Airport in Virginia, United States of America

Stafford Regional Airport is a public airport located three miles (5 km) southwest of the central business district of Stafford, the county seat of Stafford County, Virginia, United States. The airport is southwest of the intersection of Route 630 and U.S. Route 1 near Interstate 95, approximately 40 mi south of Washington, D.C., and 60 mi north of Richmond. It is owned and operated by the Stafford Regional Airport Authority, an independent body of representatives from Stafford and Prince William Counties and the City of Fredericksburg.

Although most U.S. airports use the same three-letter location identifier for the FAA and IATA, Stafford Regional Airport is assigned RMN by the FAA but has no designation from the IATA (which assigned RMN to Rumginae, Papua New Guinea).

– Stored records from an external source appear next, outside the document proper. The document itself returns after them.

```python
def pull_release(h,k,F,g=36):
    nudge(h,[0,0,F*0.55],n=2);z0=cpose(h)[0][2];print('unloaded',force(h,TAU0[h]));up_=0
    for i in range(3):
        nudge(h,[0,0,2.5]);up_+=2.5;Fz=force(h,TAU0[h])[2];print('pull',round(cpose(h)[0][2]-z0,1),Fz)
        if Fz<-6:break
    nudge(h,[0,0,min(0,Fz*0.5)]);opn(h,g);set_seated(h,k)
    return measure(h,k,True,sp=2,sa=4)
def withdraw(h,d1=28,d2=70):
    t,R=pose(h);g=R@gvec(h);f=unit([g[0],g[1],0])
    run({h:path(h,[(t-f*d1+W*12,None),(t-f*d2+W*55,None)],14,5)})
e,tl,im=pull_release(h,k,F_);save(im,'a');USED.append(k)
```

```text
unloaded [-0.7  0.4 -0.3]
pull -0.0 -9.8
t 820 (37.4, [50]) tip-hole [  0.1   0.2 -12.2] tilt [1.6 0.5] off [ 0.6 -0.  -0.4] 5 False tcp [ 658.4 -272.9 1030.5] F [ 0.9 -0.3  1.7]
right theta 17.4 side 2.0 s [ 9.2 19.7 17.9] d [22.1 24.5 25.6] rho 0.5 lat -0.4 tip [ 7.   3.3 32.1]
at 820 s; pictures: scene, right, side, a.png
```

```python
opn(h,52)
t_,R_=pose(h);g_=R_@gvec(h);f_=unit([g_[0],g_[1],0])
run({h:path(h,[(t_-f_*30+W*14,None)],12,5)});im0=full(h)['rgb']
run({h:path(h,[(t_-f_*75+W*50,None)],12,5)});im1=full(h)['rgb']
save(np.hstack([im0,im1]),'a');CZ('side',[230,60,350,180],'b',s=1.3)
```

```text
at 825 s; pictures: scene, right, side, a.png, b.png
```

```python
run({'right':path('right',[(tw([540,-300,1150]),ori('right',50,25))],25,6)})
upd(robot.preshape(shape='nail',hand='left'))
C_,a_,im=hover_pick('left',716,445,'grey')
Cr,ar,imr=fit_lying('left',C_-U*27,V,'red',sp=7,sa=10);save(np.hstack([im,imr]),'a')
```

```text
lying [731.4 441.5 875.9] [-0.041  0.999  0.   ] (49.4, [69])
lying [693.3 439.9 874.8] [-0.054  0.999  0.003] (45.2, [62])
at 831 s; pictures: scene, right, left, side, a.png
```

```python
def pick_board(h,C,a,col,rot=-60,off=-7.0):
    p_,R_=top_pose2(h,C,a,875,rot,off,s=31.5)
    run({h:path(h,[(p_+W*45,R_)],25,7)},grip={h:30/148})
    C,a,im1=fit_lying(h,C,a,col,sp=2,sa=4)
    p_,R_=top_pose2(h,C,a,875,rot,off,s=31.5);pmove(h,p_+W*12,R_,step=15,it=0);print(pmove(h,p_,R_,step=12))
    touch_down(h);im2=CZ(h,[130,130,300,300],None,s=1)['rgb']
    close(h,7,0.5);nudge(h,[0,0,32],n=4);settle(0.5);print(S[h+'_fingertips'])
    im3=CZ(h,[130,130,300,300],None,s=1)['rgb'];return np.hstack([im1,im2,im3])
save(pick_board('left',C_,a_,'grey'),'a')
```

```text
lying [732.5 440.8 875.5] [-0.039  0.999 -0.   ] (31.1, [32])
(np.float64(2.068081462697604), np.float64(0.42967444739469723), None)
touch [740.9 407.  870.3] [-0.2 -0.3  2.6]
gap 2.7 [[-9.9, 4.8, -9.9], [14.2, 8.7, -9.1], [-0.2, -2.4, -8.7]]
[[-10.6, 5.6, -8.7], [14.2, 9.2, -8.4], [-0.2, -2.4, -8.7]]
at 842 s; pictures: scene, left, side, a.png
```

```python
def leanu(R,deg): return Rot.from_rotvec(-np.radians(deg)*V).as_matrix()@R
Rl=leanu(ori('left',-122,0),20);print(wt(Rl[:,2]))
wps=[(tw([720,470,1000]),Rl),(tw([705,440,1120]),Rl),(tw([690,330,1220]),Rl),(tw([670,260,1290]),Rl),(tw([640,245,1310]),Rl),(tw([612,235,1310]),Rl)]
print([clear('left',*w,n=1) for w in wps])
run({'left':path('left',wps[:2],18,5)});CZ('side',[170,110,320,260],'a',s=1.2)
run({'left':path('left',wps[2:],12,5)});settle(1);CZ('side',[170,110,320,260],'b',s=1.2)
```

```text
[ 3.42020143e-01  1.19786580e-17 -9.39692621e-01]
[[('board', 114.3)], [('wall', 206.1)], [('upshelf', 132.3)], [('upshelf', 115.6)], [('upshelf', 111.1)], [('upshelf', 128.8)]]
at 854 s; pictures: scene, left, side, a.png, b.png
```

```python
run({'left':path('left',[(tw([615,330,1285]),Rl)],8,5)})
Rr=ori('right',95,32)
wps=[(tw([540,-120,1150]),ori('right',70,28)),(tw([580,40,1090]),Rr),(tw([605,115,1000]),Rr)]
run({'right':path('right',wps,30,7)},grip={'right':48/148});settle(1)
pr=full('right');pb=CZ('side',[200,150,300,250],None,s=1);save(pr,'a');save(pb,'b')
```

== Facilities and aircraft ==
Stafford Regional Airport covers an area of 566 acre which contains one asphalt paved runway (15/33) measuring 6,000 x 100 ft (1,829 x 30 m). For the 12-month period ending December 31, 2018, the airport had 30,141 aircraft operations, an average of 83 per day: 93% general aviation and 7% military.

== Accidents ==
The airport was the site of a fatal accident on February 22, 2006, involving a Lancair Columbia 400 piloted by a private pilot. The pilot and three passengers were killed when the aircraft flew into trees surrounding the runway after an aborted landing attempt via ILS. Following an investigation, the NTSB cited pilot error as the most likely cause of the accident.